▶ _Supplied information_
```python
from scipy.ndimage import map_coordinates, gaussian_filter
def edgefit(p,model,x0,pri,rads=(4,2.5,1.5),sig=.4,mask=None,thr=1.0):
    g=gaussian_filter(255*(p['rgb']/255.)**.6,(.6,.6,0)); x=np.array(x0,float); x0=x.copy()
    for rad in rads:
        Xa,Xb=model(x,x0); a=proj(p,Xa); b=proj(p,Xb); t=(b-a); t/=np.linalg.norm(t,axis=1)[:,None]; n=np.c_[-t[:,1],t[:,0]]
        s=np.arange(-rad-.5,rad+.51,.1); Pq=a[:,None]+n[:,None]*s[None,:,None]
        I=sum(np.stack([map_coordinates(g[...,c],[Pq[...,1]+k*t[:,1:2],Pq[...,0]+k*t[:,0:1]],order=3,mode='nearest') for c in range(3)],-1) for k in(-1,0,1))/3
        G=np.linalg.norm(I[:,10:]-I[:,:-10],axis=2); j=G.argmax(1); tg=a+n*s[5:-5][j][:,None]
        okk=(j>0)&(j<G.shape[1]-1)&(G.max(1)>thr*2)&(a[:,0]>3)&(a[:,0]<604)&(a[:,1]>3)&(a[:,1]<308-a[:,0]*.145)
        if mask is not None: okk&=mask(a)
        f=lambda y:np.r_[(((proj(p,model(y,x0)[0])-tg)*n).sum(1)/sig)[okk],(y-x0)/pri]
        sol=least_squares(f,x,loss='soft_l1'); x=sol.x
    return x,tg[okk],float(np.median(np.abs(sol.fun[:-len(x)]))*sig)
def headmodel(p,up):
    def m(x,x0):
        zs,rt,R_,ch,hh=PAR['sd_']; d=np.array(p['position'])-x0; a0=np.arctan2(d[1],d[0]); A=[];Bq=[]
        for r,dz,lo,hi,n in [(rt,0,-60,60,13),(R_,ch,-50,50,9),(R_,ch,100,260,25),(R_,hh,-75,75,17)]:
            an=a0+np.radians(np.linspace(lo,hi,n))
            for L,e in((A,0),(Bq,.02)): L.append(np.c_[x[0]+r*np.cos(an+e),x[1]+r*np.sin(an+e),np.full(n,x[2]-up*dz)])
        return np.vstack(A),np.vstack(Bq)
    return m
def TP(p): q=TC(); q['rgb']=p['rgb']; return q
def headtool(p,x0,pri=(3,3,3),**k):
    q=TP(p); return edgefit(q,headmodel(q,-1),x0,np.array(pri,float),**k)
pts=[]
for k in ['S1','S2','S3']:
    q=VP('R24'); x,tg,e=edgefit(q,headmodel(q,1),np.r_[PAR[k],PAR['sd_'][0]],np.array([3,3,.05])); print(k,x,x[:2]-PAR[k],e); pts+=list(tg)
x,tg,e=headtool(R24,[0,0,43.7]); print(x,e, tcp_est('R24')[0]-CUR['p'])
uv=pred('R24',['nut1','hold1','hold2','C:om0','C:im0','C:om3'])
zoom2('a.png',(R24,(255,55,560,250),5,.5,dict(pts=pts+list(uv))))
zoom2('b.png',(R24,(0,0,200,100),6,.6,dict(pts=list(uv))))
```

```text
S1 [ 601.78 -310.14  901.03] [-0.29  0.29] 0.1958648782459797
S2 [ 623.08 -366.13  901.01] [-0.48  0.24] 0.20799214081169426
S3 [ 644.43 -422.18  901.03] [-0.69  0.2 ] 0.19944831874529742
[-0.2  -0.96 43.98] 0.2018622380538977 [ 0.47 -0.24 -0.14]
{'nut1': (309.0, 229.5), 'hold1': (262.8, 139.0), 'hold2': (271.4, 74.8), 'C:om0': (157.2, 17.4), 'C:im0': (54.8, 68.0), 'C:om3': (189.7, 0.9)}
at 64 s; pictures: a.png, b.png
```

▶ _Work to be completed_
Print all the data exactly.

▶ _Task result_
```python
from scipy.ndimage import map_coordinates, gaussian_filter
def edgefit(p,model,x0,pri,rads=(4,2.5,1.5),sig=.4,mask=None,thr=1.0):
    g=gaussian_filter(255*(p['rgb']/255.)**.6,(.6,.6,0)); x=np.array(x0,float); x0=x.copy()
    for rad in rads:
        Xa,Xb=model(x,x0); a=proj(p,Xa); b=proj(p,Xb); t=(b-a); t/=np.linalg.norm(t,axis=1)[:,None]; n=np.c_[-t[:,1],t[:,0]]
        s=np.arange(-rad-.5,rad+.51,.1); Pq=a[:,None]+n[:,None]*s[None,:,None]
        I=sum(np.stack([map_coordinates(g[...,c],[Pq[...,1]+k*t[:,1:2],Pq[...,0]+k*t[:,0:1]],order=3,mode='nearest') for c in range(3)],-1) for k in(-1,0,1))/3
        G=np.linalg.norm(I[:,10:]-I[:,:-10],axis=2); j=G.argmax(1); tg=a+n*s[5:-5][j][:,None]
        okk=(j>0)&(j<G.shape[1]-1)&(G.max(1)>thr*2)&(a[:,0]>3)&(a[:,0]<604)&(a[:,1]>3)&(a[:,1]<308-a[:,0]*.145)
        if mask is not None: okk&=mask(a)
        f=lambda y:np.r_[(((proj(p,model(y,x0)[0])-tg)*n).sum(1)/sig)[okk],(y-x0)/pri]
        sol=least_squares(f,x,loss='soft_l1'); x=sol.x
    return x,tg[okk],float(np.median(np.abs(sol.fun[:-len(x)]))*sig)
def headmodel(p,up):
    def m(x,x0):
        zs,rt,R_,ch,hh=PAR['sd_']; d=np.array(p['position'])-x0; a0=np.arctan2(d[1],d[0]); A=[];Bq=[]
        for r,dz,lo,hi,n in [(rt,0,-60,60,13),(R_,ch,-50,50,9),(R_,ch,100,260,25),(R_,hh,-75,75,17)]:
            an=a0+np.radians(np.linspace(lo,hi,n))
            for L,e in((A,0),(Bq,.02)): L.append(np.c_[x[0]+r*np.cos(an+e),x[1]+r*np.sin(an+e),np.full(n,x[2]-up*dz)])
        return np.vstack(A),np.vstack(Bq)
    return m
def TP(p): q=TC(); q['rgb']=p['rgb']; return q
def headtool(p,x0,pri=(3,3,3),**k):
    q=TP(p); return edgefit(q,headmodel(q,-1),x0,np.array(pri,float),**k)
pts=[]
for k in ['S1','S2','S3']:
    q=VP('R24'); x,tg,e=edgefit(q,headmodel(q,1),np.r_[PAR[k],PAR['sd_'][0]],np.array([3,3,.05])); print(k,x,x[:2]-PAR[k],e); pts+=list(tg)
x,tg,e=headtool(R24,[0,0,43.7]); print(x,e, tcp_est('R24')[0]-CUR['p'])
uv=pred('R24',['nut1','hold1','hold2','C:om0','C:im0','C:om3'])
zoom2('a.png',(R24,(255,55,560,250),5,.5,dict(pts=pts+list(uv))))
zoom2('b.png',(R24,(0,0,200,100),6,.6,dict(pts=list(uv))))
```

```text
S1 [ 601.78 -310.14  901.03] [-0.29  0.29] 0.1958648782459797
S2 [ 623.08 -366.13  901.01] [-0.48  0.24] 0.20799214081169426
S3 [ 644.43 -422.18  901.03] [-0.69  0.2 ] 0.19944831874529742
[-0.2  -0.96 43.98] 0.2018622380538977 [ 0.47 -0.24 -0.14]
{'nut1': (309.0, 229.5), 'hold1': (262.8, 139.0), 'hold2': (271.4, 74.8), 'C:om0': (157.2, 17.4), 'C:im0': (54.8, 68.0), 'C:om3': (189.7, 0.9)}
at 64 s; pictures: a.png, b.png
```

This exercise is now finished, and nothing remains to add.